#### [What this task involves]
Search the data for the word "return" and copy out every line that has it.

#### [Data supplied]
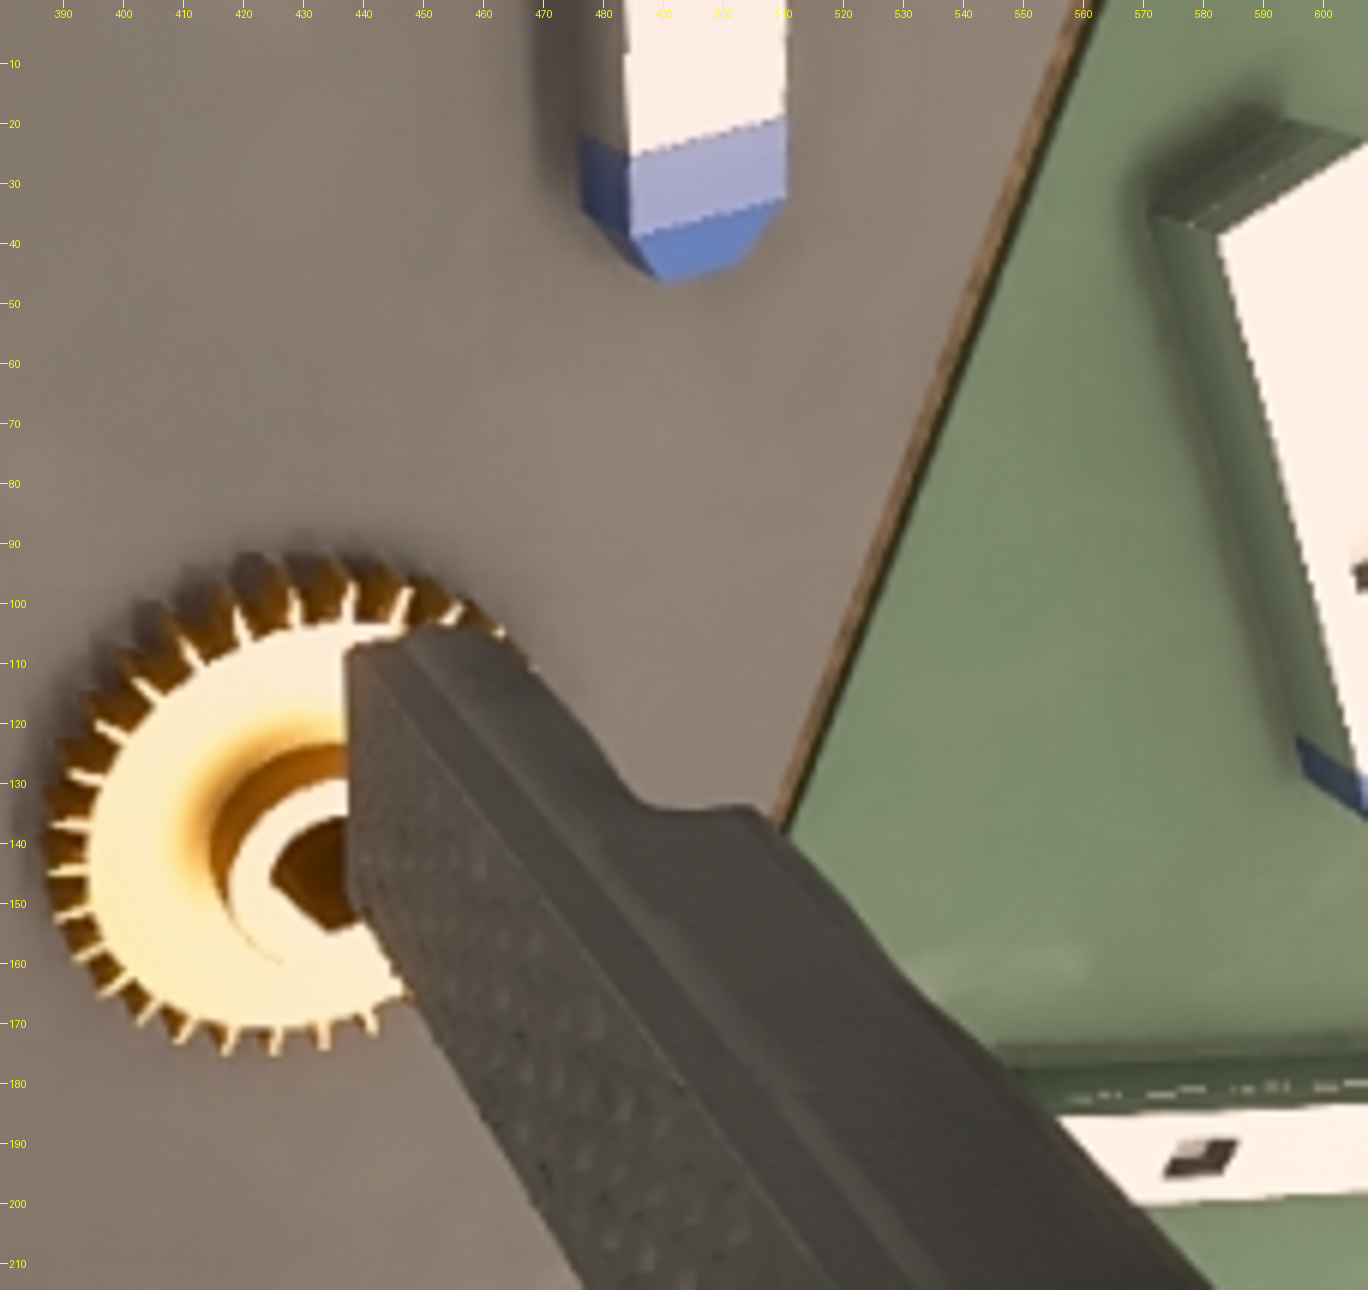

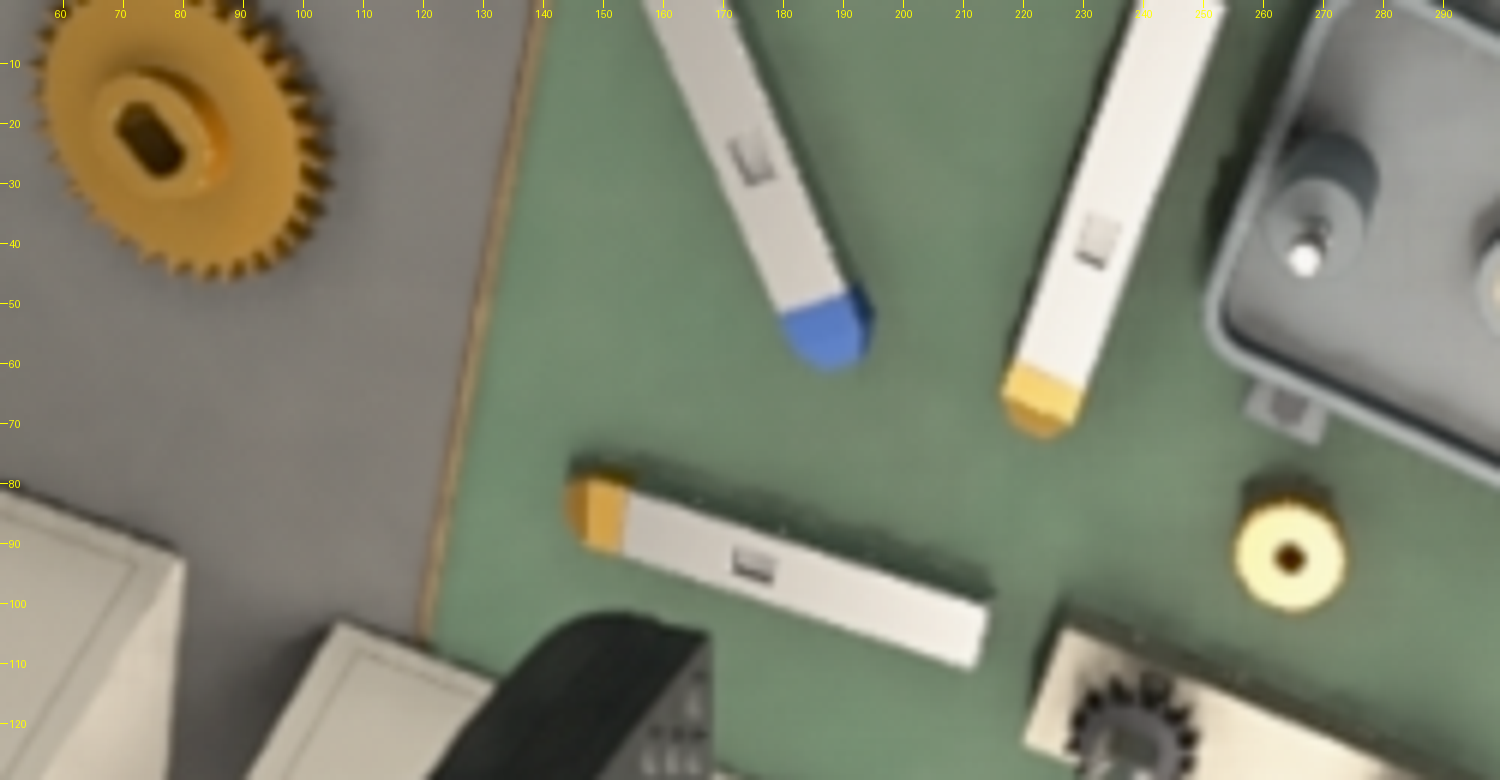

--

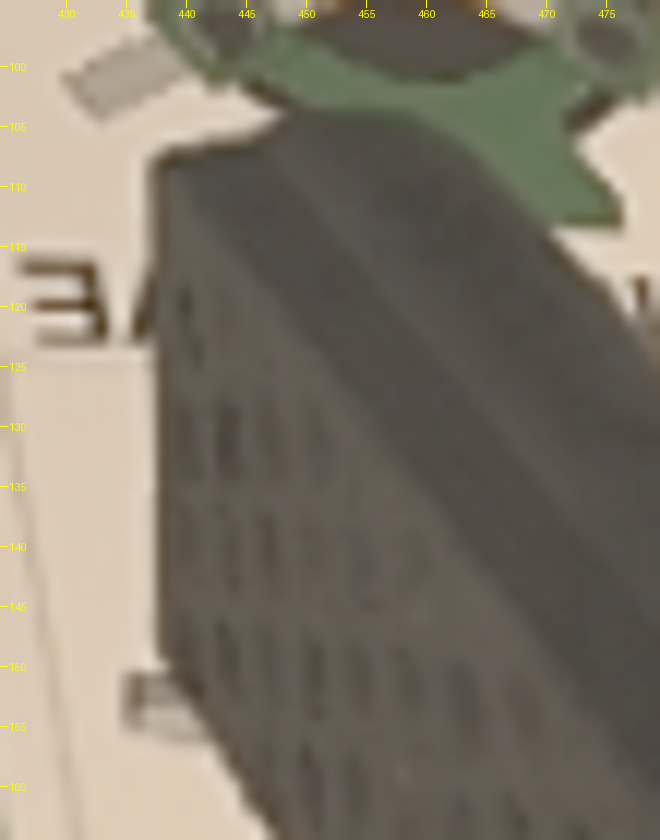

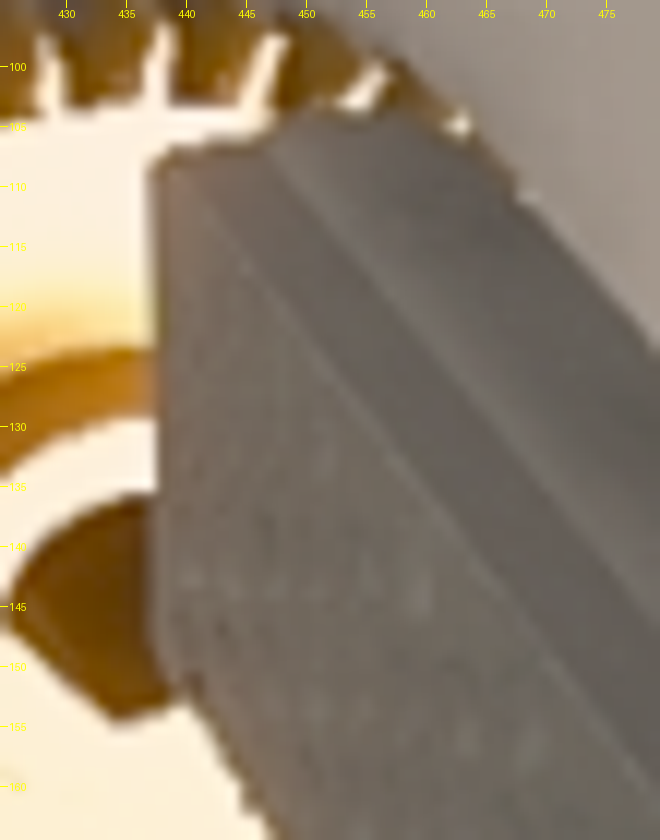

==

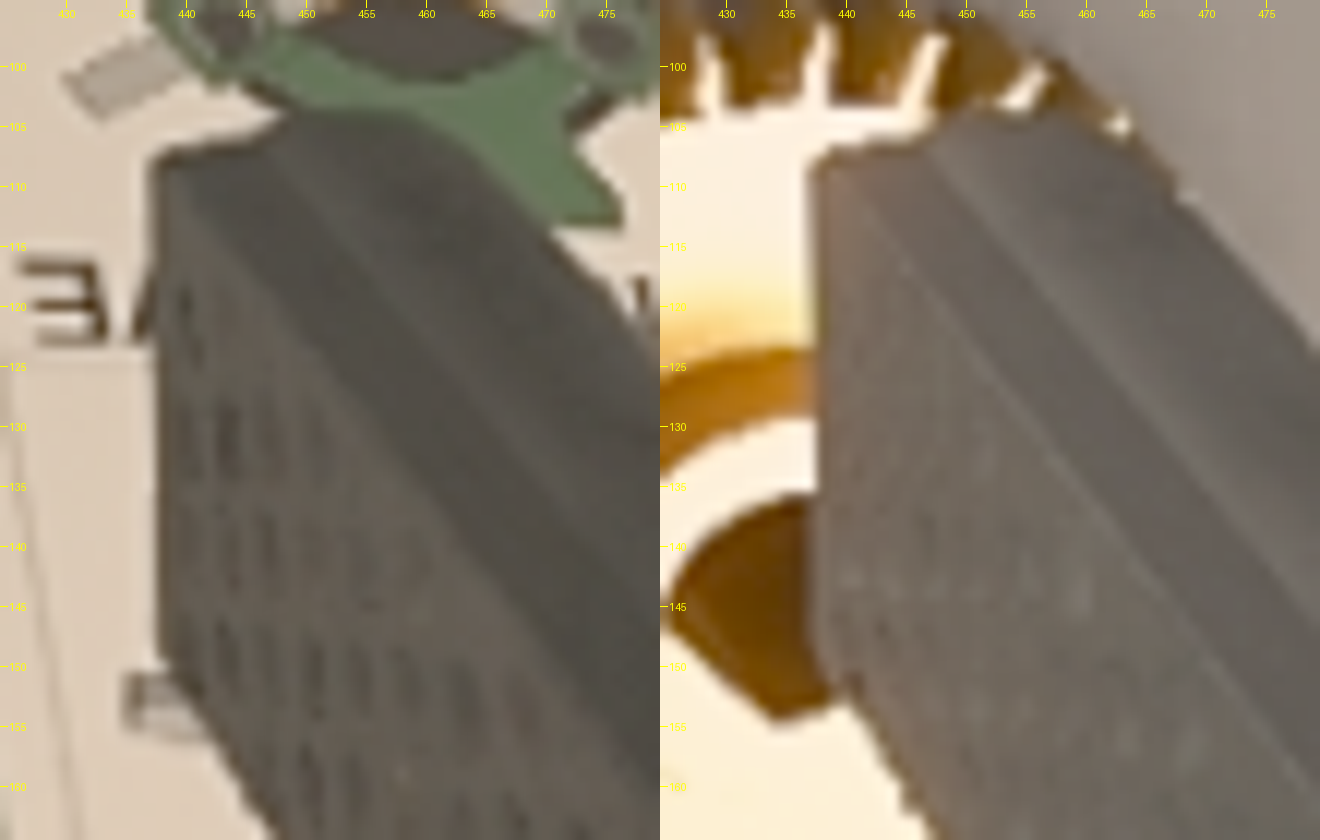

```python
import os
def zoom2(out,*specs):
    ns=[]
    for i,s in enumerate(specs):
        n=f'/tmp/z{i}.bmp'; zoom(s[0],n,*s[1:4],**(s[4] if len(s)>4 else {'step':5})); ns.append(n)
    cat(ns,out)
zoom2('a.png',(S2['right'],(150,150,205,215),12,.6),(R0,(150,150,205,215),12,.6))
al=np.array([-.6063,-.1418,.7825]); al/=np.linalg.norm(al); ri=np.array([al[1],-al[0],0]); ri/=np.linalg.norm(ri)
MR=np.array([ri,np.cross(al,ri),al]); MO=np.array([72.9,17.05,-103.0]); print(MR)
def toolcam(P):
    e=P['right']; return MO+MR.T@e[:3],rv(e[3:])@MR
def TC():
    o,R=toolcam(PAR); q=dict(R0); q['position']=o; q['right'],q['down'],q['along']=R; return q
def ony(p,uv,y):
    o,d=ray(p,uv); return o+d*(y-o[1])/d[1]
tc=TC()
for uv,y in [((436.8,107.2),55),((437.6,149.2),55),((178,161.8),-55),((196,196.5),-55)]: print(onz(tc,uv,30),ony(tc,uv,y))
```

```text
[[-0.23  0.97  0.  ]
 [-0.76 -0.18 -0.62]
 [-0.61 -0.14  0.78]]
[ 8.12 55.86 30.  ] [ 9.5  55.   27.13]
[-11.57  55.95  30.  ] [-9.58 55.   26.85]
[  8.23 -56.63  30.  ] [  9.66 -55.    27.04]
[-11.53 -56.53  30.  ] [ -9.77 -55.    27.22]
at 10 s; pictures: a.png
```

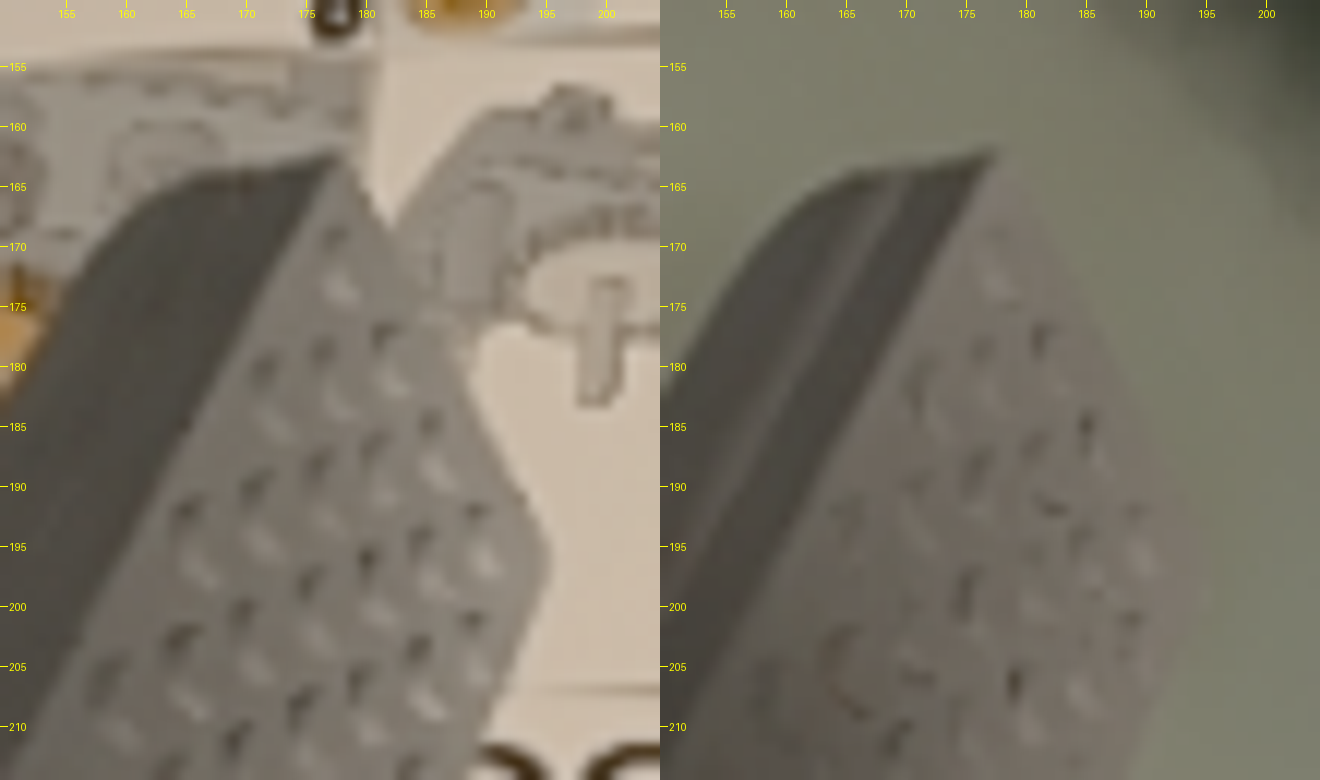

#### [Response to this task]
    e=P['right']; return MO+MR.T@e[:3],rv(e[3:])@MR
    o,R=toolcam(PAR); q=dict(R0); q['position']=o; q['right'],q['down'],q['along']=R; return q
    o,d=ray(p,uv); return o+d*(y-o[1])/d[1]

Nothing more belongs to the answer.